К моменту моего появления на кухне скудноватый завтрак был уже готов. Заглянув в котлы с кашей и травяным отваром для воспитанниц, я поморщилась, но промолчала. Зато сделала мысленную пометку заняться кухней вплотную, а то куда это годится: за окном осень, в столовой должно быть полно витаминов и овощей, а девушек пичкают пустой кашей! А потом, когда наступят холода, пойдут болезни? Нам этого не нужно!
Меню для преподавателей было немногим лучше ученического: та же каша, только к ней еще полагался небольшой кусочек сыра и масла. Ну а для проверяющих на столе была ветчина, яйца, масло и сыр. Я поджала губы. Все, как всегда. Мир сменила, а порядки остались те же.
Впрочем, меня больше злило то, что я не смогу, как рассчитывала, побеседовать с герцогом за едой. За столом было бы гораздо проще исполнить задуманное, но оказалось, что комиссия столуется не просто отдельно от институток, а даже отдельно от преподавателей, за отдельным столом. Но как бы там ни было, моя злость быстро выветрилась. Когда я заметила, что проверяющие явились на завтрак не в полном составе. Видимо, травма герцога оказалась сильней, чем я предполагала и он еще оставался в постели.
Каша, тем более, овсяная, никогда не была моей любимой пищей. Но я сейчас была не в том положении, чтобы привередничать. Приходилось жевать, буквально заставляя себя класть в рот ложку за ложкой, и пытаться отвлечься от невкусного завтрака, изучая лица проверяющих.
Их было четверо. Все мужчины. Самому старшему, по моим прикидкам лет шестьдесят-шестьдесят пять. Усталое сухощавое лицо с резкими морщинами между бровями и в уголках рта. Седые жиденькие волосы аккуратно зачесаны и заплетены в тощую, как крысиный хвост косицу. Опрятный темный камзол, больше похожий на мундир, на пальцах пару неприметных перстней с какими-то темными камнями. Кажется, этот незлой. Но в жизни у него мало хорошего, вон, и морщин куча от того, что часто хмурится.
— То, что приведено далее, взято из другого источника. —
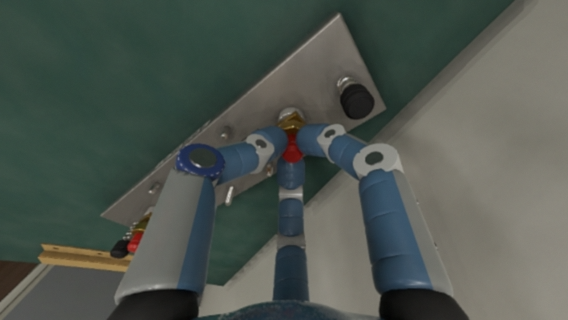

Еще двое неуловимо похожих между собой мужчин лет сорока пяти на вид в темно-синих, как черный сапфир одеждах с роскошными кружевными воротниками и серебряным шитьем мне показались братьями. Оба блондины. Оба коротко, почти по-военному стрижены. Лица с характерными, несколько тяжеловесными носами и челюстями. Руки унизаны самыми разнообразными кольцами.
Последний представитель проверяющей комиссии с брезгливостью оглядел накрытый стол. Самый молодой из мужчин, по моим прикидкам ему вряд ли было больше двадцати пяти лет. Черты лица утонченные, можно даже сказать смазливые. Что еще сильнее подчеркивали крупные кудри каштановых волос, в мнимом беспорядке разметавшиеся по узким плечам молодого человека, затянутым светло-серой, почти металлического оттенка тканью. Кстати, одежда этого франта выглядела самой богатой: кружева с подозрительно яркой искрой, словно в них запутались бриллианты, такое же яркое серебряное шитье, причем не тоненькой строчкой, а почти заткавшее грудь и обшлага рукавов. И перстни со всеми мыслимыми и немыслимыми драгоценными камнями.
Заметив устраивающегося за столом франта, сидящая рядом со мной Пеги вздрогнула так, что выронила кусок хлеба. Слава богу, что не ложку! Хлеб почти беззвучно шлепнулся на стол, а ложка бы переполошила всю столовую своим звоном и привлекла бы к нам ненужное внимание.
— Что такое? — Я склонилась к компаньонке и заглянула ей в глаза. — Пеги, что с тобой? Ты его знаешь?
Карие глаза мисс Карвер почти поглотила чернота расширившегося до предела зрачка — классическая картина шока. Это пугало. Моя компаньонка явно знала молодчика. Но неужели Пеги только увидела полный состав комиссии, а этот франт явился в Институт инкогнито, под чужим именем?